Les services de renseignement allemands s’appuient souvent sur des informations fournies par des agences étrangères. Par exemple, en novembre dernier, lorsque deux adolescents ont planifié un attentat contre un marché de Noël à Leverkusen par l’intermédiaire d’un groupe de discussion, le service de renseignement autrichien DSN l’a remarqué. Plus fréquemment, les informations proviennent des services américains, qui utilisent des mesures de surveillance étendues et filtrent de grandes quantités de communications Internet à l’aide de termes de recherche spécifiques, à une échelle beaucoup plus grande et avec moins de restrictions légales que le Service fédéral de renseignement (BND). Un responsable allemand de la sécurité, qui souhaite rester anonyme, évoque d’autres outils qui pourraient aider son agence à traquer les terroristes : des périodes de conservation obligatoires pour les adresses IP, par exemple, que la ministre fédérale de l’intérieur, Nancy Faeser, soutient également. Il arrive que les enquêteurs tombent sur des chats suspects sans pouvoir les relier à des personnes précises.
Les fournisseurs de télécommunications suppriment ces données de connexion au bout de quelques jours seulement en raison de l’absence d’exigences obligatoires en matière de conservation. En outre, les autorités chargées de la sécurité font pression pour que l’utilisation des logiciels espions soit moins restreinte. Depuis 2021, les agences de renseignement nationales sont autorisées à installer secrètement des « trojans d’État » sur les téléphones portables pour surveiller les conversations en temps réel dans le cadre de la « surveillance des télécommunications à la source ». Toutefois, chaque cas doit être approuvé par un comité spécial et il doit y avoir des preuves concrètes que la personne en question prépare un crime grave, tel qu’un attentat. Dans les enquêtes d’espionnage, cet outil a été utile, comme dans le cas des deux germano-russes arrêtés à Bayreuth en avril, qui étaient soupçonnés d’espionnage et de sabotage pour le compte de Moscou.
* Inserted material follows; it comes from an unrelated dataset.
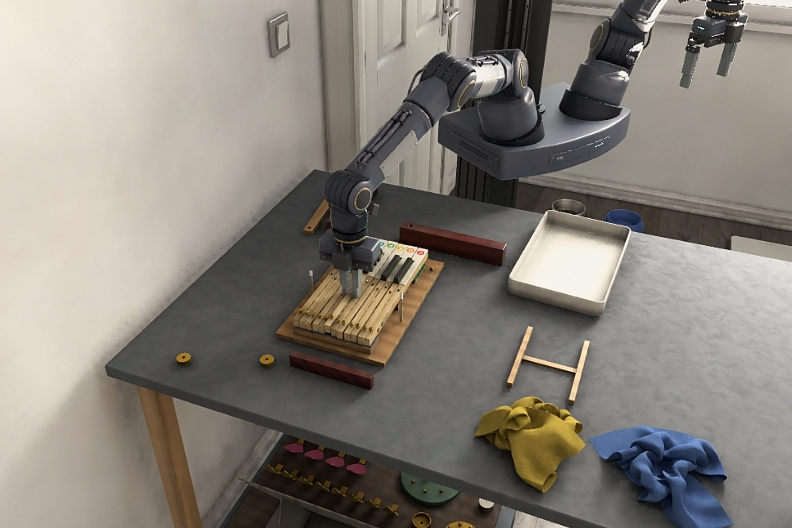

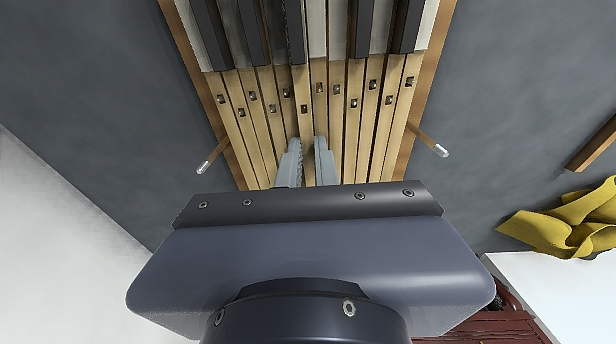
Les enquêteurs réclament une plus grande liberté, mais le parti démocrate libre (FDP) de la coalition au pouvoir reste opposé à l’extension de ces mesures.
Le ministère fédéral de l’intérieur a indiqué que les discussions en cours pourraient progresser. Un porte-parole a déclaré que le ministère « introduirait dans les consultations des propositions d’outils d’investigation modernes pour les autorités fédérales de sécurité ». Le gouvernement discute actuellement de mesures visant à lutter contre l’islamisme, à accélérer les expulsions et à renforcer la législation sur les armes à feu. La pression monte également au sein du gouvernement fédéral pour qu’il prenne davantage de mesures. « Nous constatons régulièrement qu’Internet joue un rôle crucial dans la radicalisation des auteurs d’actes terroristes, qu’il s’agisse d’islamistes ou d’extrémistes de droite, avant qu’ils ne passent à l’acte », déclare Konstantin von Notz, du parti écologiste. L’État de droit doit réagir « de manière très décisive » à cette situation, exige-t-il.
Cela vaut également pour les réseaux sociaux. « La propagande terroriste doit enfin être combattue avec un tout autre niveau de détermination », déclare M. von Notz. « La haine, l’incitation et d’autres expressions d’opinion clairement criminelles continuent de sévir en ligne. Les partisans sont activement recrutés. Les autorités chargées de la sécurité doivent appliquer plus efficacement les lois existantes.